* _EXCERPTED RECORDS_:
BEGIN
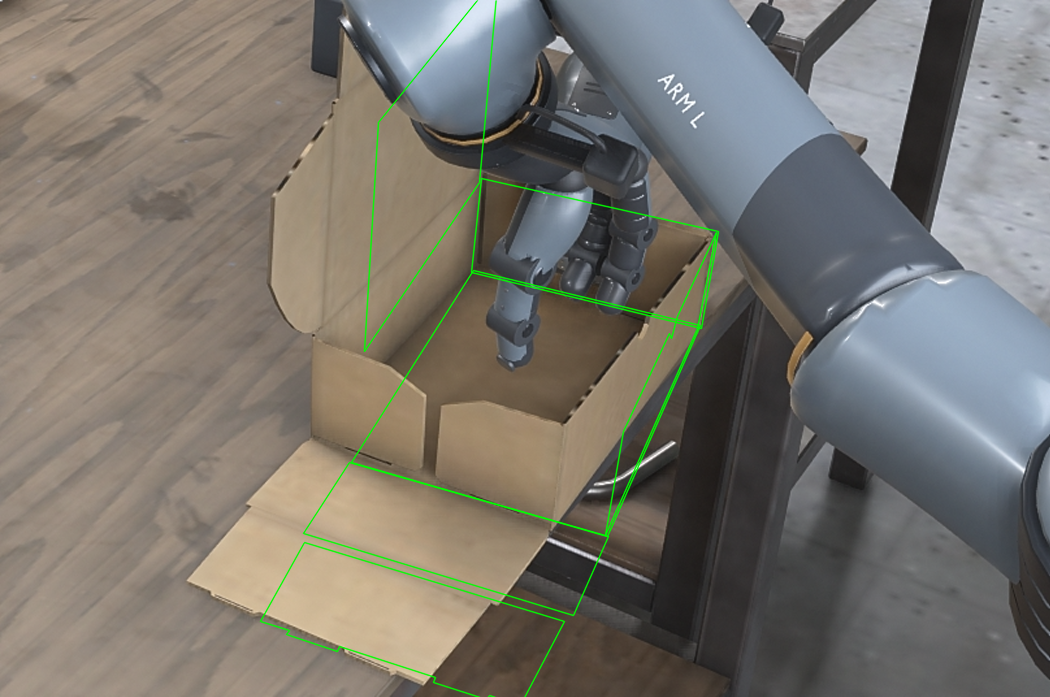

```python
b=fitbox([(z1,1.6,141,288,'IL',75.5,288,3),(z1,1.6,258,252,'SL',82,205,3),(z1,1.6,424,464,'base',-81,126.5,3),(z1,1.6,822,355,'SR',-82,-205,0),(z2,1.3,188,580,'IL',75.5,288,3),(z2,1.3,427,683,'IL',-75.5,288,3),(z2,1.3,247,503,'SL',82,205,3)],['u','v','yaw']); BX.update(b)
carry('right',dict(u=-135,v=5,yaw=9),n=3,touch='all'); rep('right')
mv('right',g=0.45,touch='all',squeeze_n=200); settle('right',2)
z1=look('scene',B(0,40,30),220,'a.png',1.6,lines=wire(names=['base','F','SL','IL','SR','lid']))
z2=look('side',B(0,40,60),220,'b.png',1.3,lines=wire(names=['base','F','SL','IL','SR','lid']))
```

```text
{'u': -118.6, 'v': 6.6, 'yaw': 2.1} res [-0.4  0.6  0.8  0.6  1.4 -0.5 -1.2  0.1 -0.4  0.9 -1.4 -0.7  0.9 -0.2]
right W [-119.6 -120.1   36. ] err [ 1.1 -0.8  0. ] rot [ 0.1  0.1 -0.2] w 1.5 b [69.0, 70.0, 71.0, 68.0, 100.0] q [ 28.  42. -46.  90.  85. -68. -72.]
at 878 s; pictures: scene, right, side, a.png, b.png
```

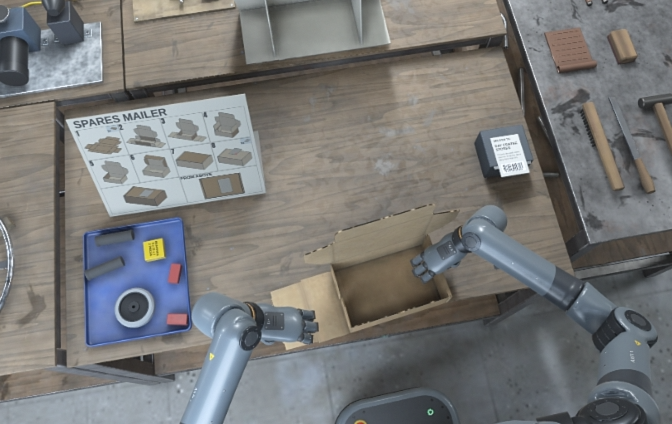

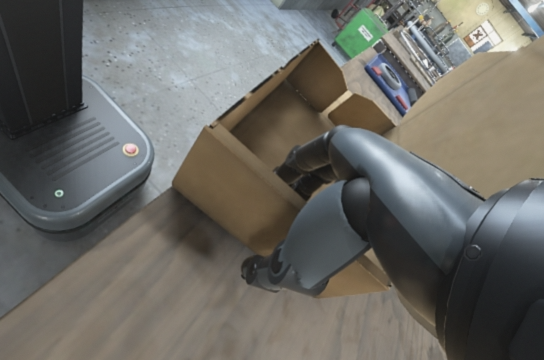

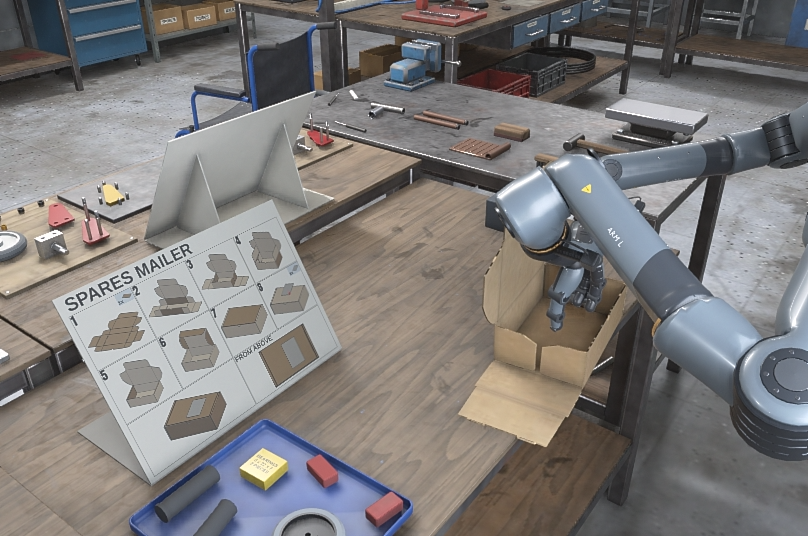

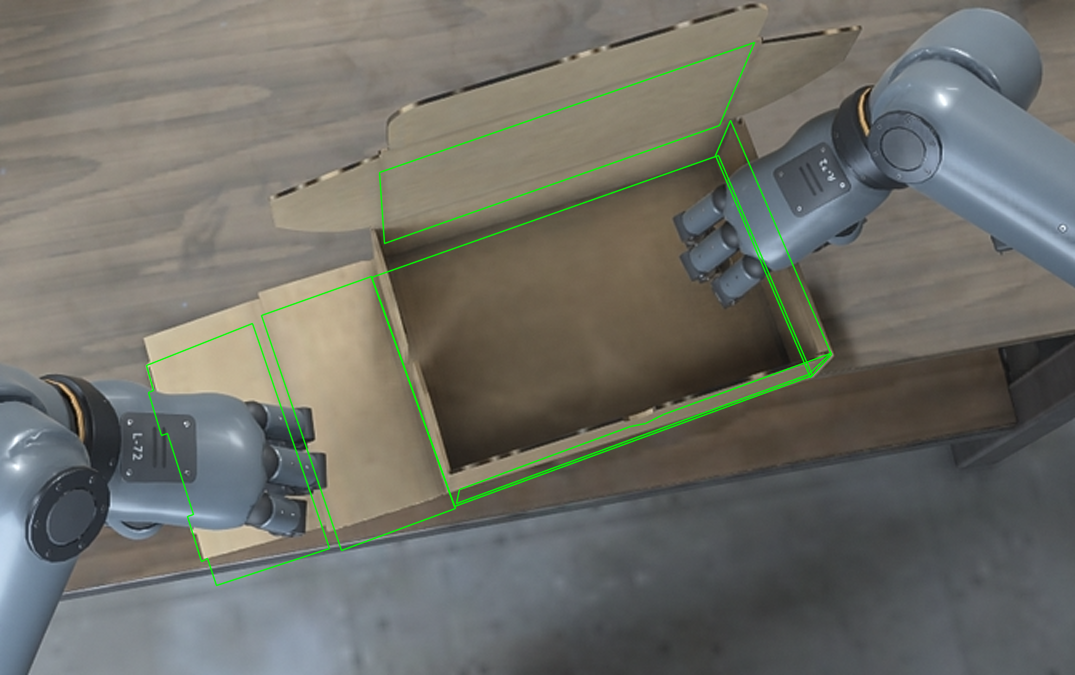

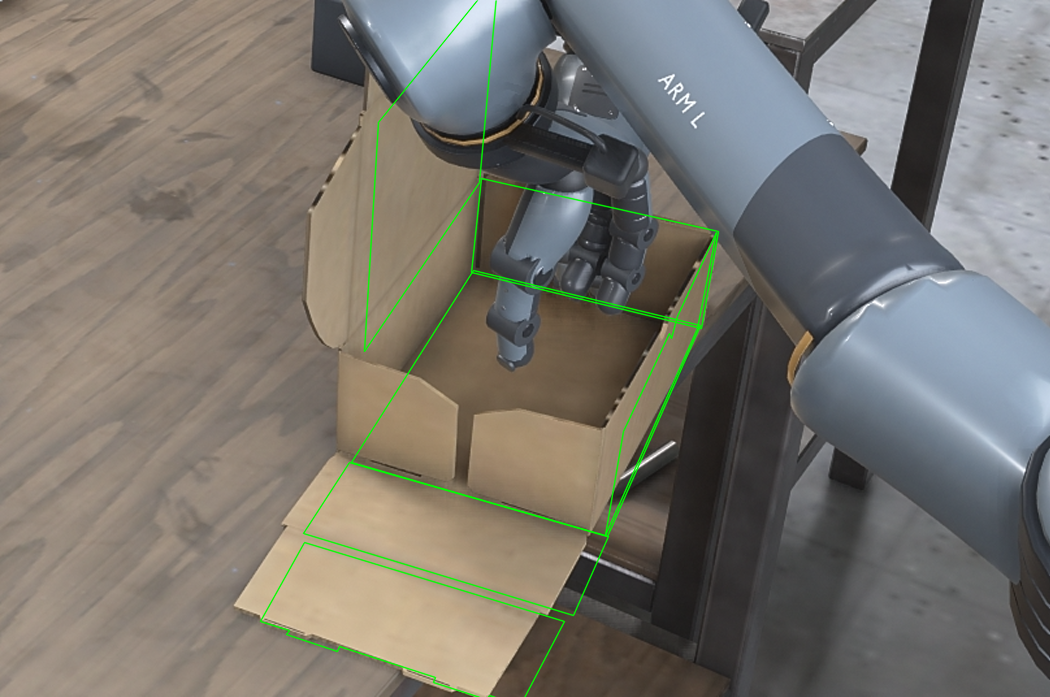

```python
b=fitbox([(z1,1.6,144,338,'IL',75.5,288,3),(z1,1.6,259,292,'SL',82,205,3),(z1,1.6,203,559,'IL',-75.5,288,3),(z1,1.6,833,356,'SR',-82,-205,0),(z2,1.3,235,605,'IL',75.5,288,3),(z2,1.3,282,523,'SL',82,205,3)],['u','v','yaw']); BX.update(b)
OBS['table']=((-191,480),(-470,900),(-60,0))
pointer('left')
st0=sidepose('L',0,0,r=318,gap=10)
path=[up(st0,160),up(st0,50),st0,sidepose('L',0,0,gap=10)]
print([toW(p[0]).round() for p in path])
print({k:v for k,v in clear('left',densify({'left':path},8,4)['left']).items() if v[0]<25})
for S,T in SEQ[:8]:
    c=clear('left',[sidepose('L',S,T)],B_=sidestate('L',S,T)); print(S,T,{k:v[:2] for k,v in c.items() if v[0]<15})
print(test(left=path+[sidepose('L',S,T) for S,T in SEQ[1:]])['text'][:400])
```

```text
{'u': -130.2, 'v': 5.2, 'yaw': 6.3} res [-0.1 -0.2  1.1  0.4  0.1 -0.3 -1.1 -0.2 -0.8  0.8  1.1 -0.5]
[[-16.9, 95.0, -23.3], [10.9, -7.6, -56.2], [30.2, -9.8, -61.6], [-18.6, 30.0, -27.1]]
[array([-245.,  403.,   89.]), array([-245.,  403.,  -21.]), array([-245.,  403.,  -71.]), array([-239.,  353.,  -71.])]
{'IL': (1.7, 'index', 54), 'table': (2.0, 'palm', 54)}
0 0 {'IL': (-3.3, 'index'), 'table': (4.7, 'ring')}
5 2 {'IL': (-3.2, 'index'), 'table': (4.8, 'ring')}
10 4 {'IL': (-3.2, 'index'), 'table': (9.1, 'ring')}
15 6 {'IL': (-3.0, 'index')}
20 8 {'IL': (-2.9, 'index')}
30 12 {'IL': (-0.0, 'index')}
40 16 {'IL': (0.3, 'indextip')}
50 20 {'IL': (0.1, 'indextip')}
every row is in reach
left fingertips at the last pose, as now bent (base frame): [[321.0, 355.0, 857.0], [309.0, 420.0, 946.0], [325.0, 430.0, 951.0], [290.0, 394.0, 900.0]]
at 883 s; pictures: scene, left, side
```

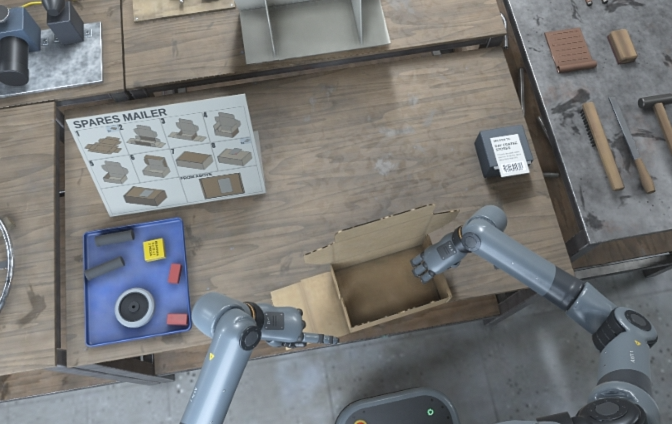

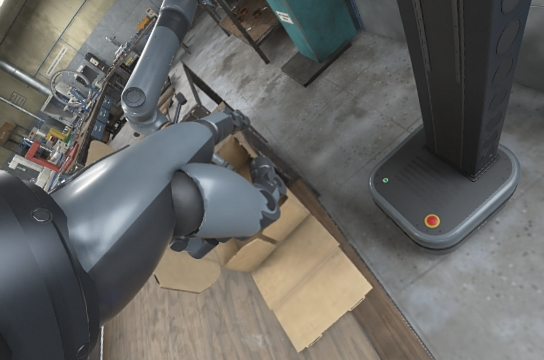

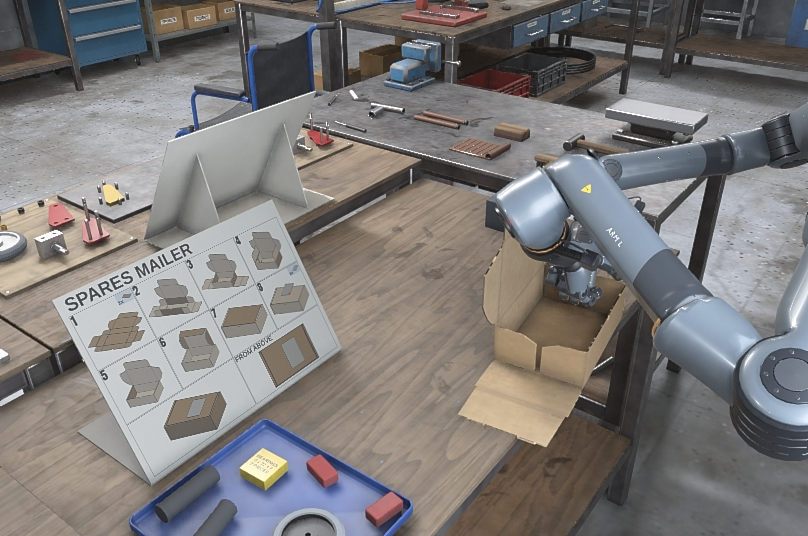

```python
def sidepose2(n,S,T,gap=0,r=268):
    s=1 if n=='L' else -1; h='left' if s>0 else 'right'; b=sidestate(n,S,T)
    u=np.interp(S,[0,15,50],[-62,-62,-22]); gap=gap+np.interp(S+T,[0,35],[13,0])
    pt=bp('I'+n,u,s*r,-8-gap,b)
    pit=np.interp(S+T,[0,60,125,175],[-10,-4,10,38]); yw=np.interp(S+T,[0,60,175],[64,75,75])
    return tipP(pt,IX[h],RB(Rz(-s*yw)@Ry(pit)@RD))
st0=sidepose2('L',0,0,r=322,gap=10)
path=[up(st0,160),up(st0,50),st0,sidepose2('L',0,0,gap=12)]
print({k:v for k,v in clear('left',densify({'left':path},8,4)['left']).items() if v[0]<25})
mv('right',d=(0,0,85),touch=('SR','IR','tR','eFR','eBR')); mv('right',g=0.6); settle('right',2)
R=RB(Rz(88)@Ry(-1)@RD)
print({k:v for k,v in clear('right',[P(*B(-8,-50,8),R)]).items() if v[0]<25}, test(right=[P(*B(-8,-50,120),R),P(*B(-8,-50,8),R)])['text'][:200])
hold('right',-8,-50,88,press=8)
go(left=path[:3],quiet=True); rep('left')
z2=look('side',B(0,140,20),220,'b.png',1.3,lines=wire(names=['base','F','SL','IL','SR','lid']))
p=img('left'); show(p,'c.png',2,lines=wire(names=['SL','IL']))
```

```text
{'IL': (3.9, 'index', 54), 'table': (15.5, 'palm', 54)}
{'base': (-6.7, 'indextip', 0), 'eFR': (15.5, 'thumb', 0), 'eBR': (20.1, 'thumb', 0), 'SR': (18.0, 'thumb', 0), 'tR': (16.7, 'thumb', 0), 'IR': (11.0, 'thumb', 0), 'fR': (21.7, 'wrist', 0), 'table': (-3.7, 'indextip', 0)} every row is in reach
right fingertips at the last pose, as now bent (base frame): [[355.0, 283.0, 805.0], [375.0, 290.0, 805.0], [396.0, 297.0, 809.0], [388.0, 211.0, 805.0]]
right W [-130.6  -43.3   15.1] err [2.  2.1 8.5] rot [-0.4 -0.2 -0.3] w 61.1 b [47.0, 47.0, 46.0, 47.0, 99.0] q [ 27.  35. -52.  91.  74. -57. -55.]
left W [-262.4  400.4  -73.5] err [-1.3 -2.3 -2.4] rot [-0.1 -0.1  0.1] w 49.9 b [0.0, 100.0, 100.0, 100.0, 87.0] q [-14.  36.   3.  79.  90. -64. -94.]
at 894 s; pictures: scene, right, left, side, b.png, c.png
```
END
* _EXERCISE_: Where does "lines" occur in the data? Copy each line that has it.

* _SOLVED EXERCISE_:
z1=look('scene',B(0,40,30),220,'a.png',1.6,lines=wire(names=['base','F','SL','IL','SR','lid']))
z2=look('side',B(0,40,60),220,'b.png',1.3,lines=wire(names=['base','F','SL','IL','SR','lid']))
z2=look('side',B(0,140,20),220,'b.png',1.3,lines=wire(names=['base','F','SL','IL','SR','lid']))
p=img('left'); show(p,'c.png',2,lines=wire(names=['SL','IL']))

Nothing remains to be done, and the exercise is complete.